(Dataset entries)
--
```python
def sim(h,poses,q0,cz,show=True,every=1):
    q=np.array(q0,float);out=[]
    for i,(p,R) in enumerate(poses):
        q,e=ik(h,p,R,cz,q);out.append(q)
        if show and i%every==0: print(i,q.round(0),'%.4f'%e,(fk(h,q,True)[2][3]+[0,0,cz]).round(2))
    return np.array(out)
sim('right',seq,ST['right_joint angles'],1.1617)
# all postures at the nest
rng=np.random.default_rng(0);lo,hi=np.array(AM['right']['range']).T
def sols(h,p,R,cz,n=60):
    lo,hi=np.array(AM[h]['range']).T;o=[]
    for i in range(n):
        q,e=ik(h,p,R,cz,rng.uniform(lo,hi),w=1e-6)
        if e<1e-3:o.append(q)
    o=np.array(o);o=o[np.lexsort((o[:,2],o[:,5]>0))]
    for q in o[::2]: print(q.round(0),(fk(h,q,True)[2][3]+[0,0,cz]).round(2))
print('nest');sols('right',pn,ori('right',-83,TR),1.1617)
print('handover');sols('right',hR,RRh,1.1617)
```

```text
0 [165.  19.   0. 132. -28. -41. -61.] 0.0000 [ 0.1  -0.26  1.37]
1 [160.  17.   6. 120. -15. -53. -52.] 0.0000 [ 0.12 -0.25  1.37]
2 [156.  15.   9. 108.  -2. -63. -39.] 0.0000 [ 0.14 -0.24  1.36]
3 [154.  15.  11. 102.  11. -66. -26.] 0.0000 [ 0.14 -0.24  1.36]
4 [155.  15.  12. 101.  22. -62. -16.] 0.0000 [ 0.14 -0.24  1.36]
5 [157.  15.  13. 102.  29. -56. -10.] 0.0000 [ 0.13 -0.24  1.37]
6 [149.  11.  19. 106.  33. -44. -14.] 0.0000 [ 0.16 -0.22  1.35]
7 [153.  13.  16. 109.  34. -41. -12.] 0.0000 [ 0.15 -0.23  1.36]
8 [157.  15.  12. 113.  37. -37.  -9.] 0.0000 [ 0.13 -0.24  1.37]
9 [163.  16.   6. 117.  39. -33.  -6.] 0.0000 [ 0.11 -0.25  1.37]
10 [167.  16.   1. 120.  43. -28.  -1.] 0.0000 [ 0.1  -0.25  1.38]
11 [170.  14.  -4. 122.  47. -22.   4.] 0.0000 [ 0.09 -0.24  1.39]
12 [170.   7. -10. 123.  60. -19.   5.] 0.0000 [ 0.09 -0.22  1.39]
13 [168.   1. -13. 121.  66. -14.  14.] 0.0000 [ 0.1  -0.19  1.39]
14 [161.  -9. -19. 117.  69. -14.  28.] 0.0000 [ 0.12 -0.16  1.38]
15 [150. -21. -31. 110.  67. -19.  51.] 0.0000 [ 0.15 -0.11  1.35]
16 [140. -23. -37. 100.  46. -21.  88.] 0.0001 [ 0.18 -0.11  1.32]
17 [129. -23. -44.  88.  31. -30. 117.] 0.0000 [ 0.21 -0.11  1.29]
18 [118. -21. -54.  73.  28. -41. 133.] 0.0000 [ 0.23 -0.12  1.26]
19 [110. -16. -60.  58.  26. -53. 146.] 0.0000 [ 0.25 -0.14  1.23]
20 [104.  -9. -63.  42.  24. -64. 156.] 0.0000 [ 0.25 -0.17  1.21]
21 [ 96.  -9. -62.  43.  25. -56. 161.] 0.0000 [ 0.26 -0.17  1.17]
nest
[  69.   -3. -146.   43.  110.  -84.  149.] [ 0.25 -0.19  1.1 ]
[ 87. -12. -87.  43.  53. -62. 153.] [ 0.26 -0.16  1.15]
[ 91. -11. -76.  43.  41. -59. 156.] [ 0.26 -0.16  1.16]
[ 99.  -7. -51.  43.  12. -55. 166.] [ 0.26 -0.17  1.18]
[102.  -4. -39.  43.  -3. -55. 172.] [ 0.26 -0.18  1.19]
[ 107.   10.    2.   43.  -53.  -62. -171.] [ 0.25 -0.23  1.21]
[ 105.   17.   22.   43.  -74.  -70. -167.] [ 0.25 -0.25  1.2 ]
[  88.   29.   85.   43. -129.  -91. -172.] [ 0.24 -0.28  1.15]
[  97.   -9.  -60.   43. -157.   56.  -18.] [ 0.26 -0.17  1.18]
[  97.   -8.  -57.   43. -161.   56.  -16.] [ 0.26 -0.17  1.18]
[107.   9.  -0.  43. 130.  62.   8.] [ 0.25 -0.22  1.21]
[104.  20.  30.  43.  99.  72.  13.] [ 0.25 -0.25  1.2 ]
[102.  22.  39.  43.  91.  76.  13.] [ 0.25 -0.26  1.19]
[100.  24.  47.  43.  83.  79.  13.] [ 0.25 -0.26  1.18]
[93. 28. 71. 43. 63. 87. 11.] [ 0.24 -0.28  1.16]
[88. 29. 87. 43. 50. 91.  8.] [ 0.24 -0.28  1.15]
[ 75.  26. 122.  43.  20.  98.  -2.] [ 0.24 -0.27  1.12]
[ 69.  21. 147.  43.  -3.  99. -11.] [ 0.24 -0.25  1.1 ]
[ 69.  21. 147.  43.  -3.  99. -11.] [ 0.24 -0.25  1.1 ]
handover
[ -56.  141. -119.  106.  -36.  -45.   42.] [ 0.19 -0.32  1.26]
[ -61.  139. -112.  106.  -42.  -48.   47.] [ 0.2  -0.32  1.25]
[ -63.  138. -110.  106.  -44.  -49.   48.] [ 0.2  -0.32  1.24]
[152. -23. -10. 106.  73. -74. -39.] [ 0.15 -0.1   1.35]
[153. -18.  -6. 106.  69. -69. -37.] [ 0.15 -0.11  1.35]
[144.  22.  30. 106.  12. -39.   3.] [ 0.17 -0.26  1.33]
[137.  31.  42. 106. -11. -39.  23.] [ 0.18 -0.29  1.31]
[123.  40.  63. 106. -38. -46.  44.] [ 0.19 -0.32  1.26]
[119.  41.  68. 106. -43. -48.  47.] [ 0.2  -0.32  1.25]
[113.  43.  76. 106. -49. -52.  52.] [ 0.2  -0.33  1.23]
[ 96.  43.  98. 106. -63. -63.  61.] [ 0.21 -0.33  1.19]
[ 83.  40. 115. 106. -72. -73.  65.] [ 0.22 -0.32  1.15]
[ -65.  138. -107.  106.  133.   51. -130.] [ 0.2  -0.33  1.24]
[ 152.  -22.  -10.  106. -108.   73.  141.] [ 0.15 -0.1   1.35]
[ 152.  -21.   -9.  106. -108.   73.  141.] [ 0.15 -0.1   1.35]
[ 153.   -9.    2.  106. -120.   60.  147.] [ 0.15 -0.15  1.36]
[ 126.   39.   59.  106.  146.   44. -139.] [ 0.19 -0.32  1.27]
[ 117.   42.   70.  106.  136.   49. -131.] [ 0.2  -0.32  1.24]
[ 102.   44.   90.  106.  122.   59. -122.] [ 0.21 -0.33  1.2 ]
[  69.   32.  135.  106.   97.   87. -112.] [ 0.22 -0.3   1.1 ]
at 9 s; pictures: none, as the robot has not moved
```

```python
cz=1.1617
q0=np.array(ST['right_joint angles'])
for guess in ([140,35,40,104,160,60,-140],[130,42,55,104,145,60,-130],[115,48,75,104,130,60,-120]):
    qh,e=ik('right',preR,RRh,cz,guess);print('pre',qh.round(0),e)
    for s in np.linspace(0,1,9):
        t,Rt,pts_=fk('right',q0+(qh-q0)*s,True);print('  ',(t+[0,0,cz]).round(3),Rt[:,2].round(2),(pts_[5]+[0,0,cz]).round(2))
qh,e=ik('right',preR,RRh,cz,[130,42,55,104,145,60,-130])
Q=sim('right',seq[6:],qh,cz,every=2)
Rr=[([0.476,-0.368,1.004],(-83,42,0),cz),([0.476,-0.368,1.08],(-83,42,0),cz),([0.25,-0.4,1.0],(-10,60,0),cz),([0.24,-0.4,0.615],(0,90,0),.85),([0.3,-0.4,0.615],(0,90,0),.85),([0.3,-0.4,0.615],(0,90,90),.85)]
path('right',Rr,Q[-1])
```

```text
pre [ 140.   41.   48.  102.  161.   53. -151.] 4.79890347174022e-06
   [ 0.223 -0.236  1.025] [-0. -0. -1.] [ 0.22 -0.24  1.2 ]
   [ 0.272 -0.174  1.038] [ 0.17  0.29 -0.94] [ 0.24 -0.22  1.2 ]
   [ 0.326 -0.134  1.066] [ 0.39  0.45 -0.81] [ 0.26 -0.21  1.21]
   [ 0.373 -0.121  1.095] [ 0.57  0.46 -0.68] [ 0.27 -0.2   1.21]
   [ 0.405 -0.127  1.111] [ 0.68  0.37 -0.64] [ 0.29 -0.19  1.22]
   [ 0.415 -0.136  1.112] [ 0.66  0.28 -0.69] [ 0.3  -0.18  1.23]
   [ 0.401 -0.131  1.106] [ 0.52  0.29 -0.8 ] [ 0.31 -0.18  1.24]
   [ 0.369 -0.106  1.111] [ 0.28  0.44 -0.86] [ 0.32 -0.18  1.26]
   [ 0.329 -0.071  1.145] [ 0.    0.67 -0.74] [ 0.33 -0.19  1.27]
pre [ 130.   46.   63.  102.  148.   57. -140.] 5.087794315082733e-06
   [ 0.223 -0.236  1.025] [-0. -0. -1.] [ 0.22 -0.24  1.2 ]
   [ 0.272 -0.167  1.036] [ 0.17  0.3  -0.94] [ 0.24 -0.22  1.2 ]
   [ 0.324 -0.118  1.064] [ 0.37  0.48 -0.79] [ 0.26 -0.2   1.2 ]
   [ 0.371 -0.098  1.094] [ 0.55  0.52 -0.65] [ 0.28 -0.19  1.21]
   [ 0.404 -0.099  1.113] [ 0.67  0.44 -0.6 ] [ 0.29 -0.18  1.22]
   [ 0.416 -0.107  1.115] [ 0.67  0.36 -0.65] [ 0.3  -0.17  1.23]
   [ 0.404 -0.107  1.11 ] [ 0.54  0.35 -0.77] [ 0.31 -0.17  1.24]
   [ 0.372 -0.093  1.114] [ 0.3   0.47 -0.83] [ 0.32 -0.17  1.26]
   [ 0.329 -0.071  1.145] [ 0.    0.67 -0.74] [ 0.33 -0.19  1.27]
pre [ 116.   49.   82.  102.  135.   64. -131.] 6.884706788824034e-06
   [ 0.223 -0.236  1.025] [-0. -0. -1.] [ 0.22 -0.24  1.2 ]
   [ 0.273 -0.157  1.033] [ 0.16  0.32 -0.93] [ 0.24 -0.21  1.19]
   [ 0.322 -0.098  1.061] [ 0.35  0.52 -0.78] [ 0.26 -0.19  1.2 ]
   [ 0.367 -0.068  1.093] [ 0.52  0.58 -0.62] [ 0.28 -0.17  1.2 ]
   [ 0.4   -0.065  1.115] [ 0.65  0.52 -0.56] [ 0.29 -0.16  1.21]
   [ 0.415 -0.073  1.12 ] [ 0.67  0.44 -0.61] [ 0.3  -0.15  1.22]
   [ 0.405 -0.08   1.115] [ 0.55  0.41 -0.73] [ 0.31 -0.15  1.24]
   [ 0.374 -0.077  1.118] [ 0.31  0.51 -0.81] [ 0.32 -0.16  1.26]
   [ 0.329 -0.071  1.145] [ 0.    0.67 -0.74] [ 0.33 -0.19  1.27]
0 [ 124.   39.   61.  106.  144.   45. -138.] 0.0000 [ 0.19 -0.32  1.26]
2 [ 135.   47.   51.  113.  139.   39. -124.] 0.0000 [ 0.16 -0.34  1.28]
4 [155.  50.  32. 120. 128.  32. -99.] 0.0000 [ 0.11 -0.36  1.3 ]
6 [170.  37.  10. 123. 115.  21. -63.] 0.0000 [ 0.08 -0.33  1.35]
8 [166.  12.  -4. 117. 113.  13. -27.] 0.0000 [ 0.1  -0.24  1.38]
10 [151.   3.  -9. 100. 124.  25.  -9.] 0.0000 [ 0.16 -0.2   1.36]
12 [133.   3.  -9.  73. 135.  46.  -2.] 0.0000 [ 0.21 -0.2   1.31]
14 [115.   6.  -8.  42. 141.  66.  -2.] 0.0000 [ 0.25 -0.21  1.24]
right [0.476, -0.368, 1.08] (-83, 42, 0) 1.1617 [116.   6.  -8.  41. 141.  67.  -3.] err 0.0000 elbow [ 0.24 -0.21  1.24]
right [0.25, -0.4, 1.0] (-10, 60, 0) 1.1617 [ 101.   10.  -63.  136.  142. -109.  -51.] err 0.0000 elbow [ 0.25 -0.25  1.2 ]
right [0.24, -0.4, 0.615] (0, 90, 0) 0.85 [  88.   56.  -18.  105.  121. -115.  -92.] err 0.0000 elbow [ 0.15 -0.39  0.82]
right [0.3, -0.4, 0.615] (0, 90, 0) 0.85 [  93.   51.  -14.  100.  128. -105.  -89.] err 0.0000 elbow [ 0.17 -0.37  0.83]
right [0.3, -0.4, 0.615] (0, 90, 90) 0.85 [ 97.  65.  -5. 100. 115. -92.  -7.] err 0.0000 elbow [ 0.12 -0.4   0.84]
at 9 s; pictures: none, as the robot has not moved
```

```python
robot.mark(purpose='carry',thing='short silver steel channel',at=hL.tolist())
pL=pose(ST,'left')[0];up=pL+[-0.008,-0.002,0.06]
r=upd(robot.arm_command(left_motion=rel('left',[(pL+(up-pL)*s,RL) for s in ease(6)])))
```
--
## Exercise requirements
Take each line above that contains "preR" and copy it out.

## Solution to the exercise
    qh,e=ik('right',preR,RRh,cz,guess);print('pre',qh.round(0),e)
qh,e=ik('right',preR,RRh,cz,[130,42,55,104,145,60,-130])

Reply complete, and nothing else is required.